ECLI:NL:RBDHA:2021:15694
Rechtbank Den Haag
- Voorlopige voorziening
- Rechtspraak.nl
Afwijzing verzoek voorlopige voorziening asielaanvraag op grond van Dublinverordening
In deze zaak heeft de voorzieningenrechter van de Rechtbank Den Haag op 26 april 2021 uitspraak gedaan in het kader van een verzoek om een voorlopige voorziening. Verzoeker, die een verblijfsvergunning asiel voor bepaalde tijd had aangevraagd, kreeg te horen dat zijn aanvraag niet in behandeling werd genomen omdat Italië verantwoordelijk was voor de behandeling van zijn asielverzoek. Dit besluit was genomen door de Staatssecretaris van Justitie en Veiligheid op 30 maart 2021. Verzoeker heeft hiertegen beroep ingesteld en verzocht om een voorlopige voorziening.

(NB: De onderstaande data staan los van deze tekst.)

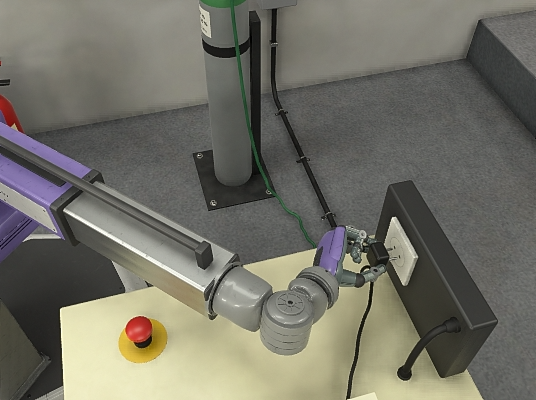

De zitting vond plaats op 13 april 2021, maar verzoeker en zijn gemachtigde waren niet aanwezig. De Staatssecretaris was vertegenwoordigd door zijn gemachtigde. Tijdens de zitting werd ook een andere zaak (NL21.4811) behandeld, die verband hield met het beroep van verzoeker. De voorzieningenrechter heeft in die andere zaak uitspraak gedaan, waardoor het verzoek om een voorlopige voorziening in deze zaak niet meer nodig was.
De voorzieningenrechter heeft het verzoek om voorlopige voorziening afgewezen en aangegeven dat er geen aanleiding was voor een proceskostenveroordeling. De uitspraak is openbaar gemaakt en er staat geen hoger beroep of verzet open tegen deze beslissing.